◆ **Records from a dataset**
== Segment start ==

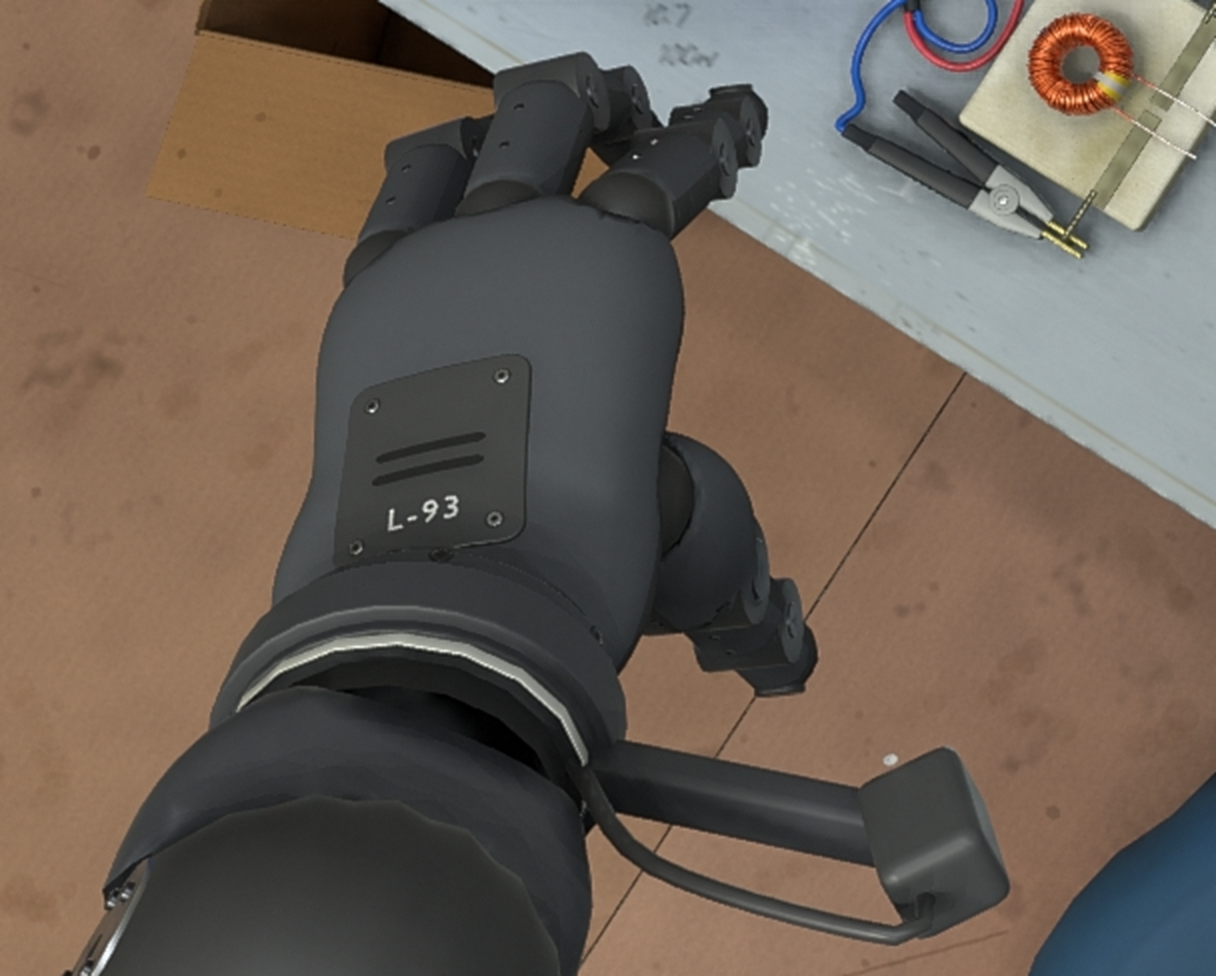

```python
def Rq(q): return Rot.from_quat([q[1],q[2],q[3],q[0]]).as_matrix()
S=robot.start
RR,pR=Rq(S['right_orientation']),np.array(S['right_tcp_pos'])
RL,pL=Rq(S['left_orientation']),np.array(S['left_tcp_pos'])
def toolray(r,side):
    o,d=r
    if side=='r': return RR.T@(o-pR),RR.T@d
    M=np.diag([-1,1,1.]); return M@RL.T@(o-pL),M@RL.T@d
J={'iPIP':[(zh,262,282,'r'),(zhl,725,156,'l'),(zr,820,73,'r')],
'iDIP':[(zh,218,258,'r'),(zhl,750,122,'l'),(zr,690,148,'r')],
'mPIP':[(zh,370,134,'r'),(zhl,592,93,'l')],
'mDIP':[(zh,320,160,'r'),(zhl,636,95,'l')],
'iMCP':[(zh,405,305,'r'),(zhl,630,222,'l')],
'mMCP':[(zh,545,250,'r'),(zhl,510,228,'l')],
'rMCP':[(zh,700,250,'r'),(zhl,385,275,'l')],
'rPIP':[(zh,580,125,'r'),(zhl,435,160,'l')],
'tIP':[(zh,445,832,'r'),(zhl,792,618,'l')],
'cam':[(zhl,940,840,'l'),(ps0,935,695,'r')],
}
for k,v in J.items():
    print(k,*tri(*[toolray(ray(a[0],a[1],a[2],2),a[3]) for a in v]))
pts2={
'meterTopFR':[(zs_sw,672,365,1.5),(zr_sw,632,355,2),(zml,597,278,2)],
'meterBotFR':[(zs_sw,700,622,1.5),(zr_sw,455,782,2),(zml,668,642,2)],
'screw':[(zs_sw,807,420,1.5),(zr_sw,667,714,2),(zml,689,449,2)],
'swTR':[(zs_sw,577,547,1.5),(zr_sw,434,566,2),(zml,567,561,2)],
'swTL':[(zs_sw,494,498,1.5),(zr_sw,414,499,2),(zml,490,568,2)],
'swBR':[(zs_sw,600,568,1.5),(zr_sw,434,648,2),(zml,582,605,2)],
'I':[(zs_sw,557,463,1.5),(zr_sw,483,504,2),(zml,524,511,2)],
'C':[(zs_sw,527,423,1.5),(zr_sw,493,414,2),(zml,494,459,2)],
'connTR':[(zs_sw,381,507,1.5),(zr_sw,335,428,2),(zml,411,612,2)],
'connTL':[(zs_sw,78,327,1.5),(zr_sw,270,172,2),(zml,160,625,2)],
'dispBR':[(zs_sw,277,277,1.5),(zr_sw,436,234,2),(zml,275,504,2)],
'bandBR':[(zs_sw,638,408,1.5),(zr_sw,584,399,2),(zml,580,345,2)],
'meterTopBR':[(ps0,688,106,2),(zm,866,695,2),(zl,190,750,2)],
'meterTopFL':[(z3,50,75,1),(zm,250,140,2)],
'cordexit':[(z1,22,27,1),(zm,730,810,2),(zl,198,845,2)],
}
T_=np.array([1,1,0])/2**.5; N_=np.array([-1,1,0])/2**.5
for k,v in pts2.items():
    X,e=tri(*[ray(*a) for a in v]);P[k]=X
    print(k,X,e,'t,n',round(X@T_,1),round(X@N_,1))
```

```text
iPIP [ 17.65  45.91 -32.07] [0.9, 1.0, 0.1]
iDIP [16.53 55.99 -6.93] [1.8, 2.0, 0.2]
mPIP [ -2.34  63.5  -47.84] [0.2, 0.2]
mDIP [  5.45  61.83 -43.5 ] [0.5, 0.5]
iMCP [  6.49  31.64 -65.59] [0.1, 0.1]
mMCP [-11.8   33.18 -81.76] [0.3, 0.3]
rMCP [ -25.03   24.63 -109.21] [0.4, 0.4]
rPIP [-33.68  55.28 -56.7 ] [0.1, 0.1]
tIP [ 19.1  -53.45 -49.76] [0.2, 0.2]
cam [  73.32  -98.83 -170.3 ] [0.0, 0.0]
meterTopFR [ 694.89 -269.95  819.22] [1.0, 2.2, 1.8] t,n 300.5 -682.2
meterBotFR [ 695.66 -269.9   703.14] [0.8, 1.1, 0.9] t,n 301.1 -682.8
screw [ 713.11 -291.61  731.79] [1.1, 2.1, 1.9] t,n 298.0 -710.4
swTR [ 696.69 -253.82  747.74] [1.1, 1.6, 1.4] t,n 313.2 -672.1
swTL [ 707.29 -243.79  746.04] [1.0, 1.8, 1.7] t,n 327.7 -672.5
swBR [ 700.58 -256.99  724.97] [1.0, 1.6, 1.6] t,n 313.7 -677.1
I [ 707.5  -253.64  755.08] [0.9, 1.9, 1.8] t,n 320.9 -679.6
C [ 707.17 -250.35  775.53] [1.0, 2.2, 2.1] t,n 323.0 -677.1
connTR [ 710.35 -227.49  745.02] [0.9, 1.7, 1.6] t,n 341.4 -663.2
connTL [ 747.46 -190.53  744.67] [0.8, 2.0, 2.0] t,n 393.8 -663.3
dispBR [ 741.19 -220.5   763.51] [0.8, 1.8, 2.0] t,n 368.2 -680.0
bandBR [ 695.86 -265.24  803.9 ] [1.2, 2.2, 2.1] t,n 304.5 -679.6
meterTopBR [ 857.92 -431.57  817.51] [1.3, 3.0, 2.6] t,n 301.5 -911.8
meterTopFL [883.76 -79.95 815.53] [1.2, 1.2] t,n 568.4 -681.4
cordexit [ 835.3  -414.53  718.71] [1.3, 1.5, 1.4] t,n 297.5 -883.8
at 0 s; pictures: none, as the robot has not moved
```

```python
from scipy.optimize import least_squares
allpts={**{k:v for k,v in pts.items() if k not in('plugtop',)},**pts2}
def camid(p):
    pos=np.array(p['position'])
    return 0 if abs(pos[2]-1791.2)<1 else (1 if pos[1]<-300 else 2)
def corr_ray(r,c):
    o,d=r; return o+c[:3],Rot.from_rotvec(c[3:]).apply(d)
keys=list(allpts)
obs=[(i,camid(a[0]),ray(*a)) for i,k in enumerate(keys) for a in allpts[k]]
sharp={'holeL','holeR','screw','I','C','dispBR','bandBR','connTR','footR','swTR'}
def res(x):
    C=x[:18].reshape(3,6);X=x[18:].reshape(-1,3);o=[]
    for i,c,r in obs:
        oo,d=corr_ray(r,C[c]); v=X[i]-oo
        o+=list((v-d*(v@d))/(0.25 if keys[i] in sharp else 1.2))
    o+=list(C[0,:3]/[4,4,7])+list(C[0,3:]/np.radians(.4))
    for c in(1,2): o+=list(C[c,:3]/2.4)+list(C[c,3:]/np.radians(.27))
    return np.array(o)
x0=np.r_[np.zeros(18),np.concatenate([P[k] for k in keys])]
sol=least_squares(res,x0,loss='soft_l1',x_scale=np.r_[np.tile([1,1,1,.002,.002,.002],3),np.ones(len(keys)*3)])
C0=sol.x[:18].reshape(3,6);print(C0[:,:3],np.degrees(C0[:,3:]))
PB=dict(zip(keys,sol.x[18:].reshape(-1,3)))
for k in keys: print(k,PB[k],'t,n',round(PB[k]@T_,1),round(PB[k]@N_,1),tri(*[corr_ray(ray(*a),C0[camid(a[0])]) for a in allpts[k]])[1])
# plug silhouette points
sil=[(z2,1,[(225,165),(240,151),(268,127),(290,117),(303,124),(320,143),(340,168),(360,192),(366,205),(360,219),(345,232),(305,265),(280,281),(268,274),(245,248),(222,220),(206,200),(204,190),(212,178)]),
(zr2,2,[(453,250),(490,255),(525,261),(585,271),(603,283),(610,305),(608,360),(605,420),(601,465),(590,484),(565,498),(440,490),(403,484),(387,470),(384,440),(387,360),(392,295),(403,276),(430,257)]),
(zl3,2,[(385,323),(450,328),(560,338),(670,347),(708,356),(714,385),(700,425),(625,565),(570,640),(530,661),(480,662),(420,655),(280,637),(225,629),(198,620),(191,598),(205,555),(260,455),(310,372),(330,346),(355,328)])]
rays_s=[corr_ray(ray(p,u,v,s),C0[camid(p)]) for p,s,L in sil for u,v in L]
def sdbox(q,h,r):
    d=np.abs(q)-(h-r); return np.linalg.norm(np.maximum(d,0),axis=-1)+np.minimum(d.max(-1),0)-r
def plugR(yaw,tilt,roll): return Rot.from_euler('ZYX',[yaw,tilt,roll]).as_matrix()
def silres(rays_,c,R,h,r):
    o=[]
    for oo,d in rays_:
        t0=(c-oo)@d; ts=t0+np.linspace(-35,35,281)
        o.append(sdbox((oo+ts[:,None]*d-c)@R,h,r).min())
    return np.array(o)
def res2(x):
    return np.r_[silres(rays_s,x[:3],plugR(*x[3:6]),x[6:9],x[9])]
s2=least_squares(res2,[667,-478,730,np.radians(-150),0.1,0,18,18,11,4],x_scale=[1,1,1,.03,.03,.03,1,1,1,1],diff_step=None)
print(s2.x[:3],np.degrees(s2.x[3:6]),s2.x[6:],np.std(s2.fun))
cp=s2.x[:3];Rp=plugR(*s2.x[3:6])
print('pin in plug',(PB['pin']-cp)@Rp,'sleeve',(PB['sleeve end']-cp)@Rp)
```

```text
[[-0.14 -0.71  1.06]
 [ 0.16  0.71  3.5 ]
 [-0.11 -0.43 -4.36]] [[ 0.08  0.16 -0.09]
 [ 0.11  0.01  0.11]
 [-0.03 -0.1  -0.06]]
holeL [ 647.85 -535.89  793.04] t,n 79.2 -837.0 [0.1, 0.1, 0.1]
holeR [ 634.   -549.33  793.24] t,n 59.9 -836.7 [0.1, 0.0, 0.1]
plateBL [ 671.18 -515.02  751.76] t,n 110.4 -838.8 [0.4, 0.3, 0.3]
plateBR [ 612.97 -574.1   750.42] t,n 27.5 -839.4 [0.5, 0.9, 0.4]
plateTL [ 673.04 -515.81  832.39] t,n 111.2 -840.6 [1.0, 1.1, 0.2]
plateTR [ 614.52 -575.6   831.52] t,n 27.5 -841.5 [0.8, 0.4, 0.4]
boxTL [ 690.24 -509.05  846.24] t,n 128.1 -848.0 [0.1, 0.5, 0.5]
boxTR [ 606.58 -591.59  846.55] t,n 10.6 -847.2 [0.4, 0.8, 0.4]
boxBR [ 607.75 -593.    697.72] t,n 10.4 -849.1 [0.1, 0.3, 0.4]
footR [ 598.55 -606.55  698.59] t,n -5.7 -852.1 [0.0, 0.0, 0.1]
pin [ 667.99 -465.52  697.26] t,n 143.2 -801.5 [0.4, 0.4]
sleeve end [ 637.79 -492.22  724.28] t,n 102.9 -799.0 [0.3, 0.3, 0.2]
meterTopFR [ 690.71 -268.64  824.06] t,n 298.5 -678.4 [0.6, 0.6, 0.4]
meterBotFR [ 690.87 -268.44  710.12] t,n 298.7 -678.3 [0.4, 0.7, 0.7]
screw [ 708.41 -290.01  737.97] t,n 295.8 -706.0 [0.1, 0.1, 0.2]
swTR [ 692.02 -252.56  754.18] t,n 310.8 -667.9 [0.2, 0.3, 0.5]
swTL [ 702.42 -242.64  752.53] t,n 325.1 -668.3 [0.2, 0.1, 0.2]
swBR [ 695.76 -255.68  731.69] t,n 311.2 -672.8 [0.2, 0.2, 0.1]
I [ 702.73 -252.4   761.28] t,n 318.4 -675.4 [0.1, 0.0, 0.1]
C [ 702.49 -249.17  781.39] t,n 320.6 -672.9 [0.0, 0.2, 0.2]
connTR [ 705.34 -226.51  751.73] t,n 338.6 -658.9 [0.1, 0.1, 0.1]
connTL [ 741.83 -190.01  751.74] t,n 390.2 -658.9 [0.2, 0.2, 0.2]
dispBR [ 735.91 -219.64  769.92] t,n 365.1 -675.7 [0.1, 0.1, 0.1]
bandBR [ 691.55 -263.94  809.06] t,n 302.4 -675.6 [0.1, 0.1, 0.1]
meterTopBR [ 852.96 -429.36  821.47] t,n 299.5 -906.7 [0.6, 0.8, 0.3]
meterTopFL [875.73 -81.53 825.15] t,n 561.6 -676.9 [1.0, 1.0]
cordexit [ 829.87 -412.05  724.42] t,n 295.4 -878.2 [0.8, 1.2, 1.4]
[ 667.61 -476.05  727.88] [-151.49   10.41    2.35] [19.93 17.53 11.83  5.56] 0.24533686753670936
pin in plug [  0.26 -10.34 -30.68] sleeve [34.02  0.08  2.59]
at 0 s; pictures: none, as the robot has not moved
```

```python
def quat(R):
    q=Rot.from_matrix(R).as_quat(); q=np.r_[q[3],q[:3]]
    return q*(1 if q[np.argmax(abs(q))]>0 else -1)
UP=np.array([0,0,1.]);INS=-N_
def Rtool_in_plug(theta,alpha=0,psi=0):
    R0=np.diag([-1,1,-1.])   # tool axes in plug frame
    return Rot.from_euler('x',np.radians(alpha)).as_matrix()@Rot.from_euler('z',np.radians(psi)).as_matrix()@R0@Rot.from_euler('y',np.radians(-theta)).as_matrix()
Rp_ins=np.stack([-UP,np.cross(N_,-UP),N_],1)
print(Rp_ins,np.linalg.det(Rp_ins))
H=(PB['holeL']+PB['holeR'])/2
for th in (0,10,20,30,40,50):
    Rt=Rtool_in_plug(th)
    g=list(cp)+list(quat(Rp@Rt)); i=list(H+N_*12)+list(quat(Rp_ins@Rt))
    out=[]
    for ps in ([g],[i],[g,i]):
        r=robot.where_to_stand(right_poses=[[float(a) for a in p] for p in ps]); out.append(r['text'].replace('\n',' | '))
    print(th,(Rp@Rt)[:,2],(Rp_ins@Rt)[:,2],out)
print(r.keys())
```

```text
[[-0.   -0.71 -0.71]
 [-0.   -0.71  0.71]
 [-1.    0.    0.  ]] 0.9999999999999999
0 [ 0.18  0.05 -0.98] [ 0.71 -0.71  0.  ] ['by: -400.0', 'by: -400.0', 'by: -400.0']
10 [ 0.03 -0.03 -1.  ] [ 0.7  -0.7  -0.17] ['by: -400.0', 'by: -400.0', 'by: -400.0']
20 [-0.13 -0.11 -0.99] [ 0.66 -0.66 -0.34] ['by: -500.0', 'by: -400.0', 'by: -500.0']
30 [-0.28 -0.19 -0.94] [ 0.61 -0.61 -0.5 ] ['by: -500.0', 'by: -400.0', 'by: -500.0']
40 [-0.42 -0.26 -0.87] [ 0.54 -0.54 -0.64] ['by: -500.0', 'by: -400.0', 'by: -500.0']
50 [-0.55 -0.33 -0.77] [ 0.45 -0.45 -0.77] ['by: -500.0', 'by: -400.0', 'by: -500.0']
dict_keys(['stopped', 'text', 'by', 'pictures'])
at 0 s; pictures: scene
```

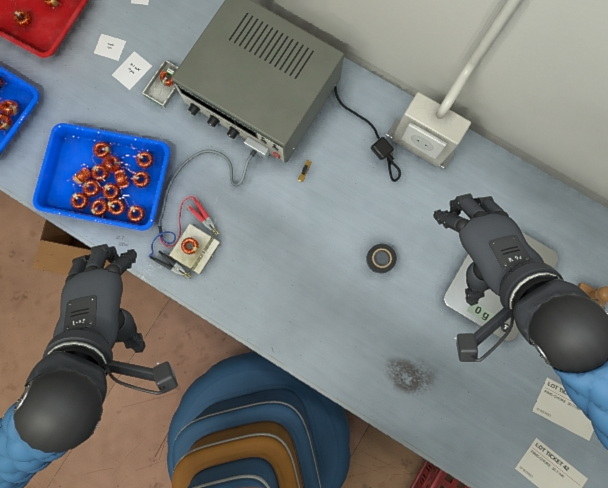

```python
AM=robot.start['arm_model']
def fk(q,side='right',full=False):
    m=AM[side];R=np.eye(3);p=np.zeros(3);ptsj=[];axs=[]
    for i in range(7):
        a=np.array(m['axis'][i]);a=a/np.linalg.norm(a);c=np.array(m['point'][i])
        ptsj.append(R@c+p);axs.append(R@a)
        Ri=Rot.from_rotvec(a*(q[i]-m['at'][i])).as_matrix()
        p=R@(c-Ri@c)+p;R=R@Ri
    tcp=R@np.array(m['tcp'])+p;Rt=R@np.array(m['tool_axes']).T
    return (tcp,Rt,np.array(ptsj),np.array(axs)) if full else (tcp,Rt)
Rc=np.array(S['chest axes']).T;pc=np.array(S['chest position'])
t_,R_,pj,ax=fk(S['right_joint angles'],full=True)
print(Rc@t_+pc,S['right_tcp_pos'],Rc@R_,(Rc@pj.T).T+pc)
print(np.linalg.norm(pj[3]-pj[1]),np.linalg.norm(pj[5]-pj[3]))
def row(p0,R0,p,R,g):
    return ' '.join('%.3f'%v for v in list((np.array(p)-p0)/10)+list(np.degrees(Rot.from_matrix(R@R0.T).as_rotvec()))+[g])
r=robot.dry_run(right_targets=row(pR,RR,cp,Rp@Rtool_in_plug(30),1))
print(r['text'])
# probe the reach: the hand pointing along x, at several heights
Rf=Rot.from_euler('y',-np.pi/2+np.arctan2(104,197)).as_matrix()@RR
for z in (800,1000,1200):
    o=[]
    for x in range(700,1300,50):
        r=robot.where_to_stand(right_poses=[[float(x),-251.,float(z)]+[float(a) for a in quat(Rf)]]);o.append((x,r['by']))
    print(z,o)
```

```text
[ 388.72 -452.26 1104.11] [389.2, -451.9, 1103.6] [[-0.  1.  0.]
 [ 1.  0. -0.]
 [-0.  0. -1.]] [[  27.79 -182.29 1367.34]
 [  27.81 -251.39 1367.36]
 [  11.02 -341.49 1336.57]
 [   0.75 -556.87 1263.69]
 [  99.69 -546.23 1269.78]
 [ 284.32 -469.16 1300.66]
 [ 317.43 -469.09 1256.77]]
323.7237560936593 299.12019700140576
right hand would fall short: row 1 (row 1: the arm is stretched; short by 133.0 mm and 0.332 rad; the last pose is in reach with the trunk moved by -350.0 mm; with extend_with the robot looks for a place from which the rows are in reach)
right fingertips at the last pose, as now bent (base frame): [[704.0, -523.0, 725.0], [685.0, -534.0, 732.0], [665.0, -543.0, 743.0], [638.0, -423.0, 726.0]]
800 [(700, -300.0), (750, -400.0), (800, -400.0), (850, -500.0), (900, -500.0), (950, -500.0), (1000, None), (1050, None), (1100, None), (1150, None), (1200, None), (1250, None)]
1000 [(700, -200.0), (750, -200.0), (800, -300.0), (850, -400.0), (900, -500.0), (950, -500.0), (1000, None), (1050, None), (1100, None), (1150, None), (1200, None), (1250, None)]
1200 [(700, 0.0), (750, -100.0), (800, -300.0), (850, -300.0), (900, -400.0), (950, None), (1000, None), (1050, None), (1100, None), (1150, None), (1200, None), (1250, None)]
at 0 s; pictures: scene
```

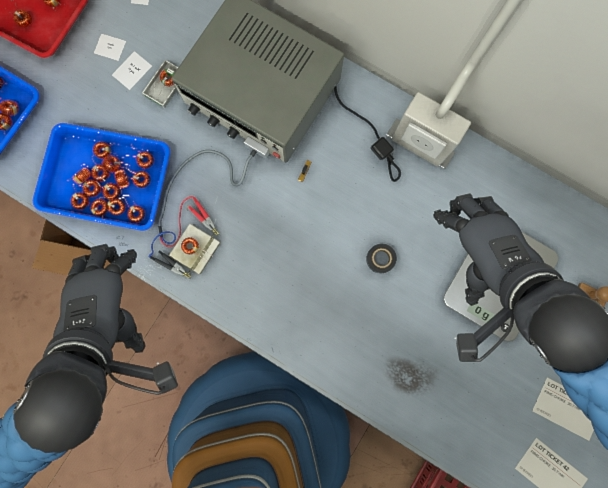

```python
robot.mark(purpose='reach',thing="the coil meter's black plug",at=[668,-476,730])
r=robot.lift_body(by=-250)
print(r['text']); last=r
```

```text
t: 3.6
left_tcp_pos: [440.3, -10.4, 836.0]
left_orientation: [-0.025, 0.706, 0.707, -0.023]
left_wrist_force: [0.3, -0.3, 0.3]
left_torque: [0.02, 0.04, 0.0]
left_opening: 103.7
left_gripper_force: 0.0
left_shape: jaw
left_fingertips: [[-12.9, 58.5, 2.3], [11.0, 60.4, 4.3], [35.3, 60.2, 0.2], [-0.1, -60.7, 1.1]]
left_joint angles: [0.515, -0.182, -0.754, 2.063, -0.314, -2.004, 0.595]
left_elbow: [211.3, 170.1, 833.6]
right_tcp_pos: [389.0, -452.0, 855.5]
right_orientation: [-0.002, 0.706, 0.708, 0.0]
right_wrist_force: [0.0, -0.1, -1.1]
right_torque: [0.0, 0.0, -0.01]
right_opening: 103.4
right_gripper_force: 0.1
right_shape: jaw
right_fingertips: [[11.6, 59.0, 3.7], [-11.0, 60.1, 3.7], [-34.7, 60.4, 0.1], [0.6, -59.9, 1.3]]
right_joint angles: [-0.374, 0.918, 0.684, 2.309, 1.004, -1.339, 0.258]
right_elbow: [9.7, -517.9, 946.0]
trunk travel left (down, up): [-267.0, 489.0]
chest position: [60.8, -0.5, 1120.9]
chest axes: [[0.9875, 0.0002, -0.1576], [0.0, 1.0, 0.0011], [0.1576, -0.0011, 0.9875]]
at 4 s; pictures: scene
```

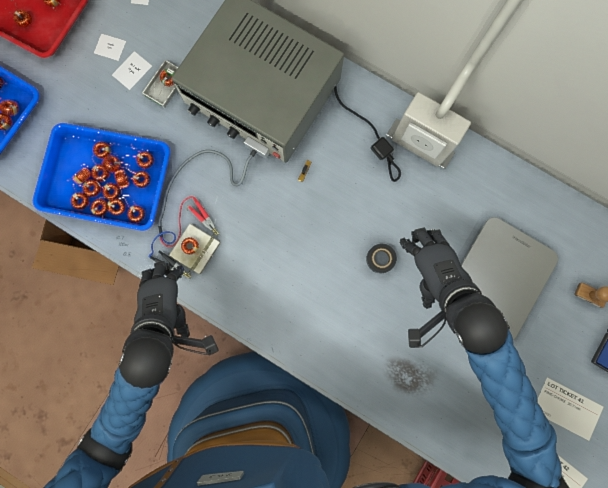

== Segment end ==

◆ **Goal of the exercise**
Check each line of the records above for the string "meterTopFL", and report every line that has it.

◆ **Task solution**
'meterTopFL':[(z3,50,75,1),(zm,250,140,2)],
meterTopFL [883.76 -79.95 815.53] [1.2, 1.2] t,n 568.4 -681.4
meterTopFL [875.73 -81.53 825.15] t,n 561.6 -676.9 [1.0, 1.0]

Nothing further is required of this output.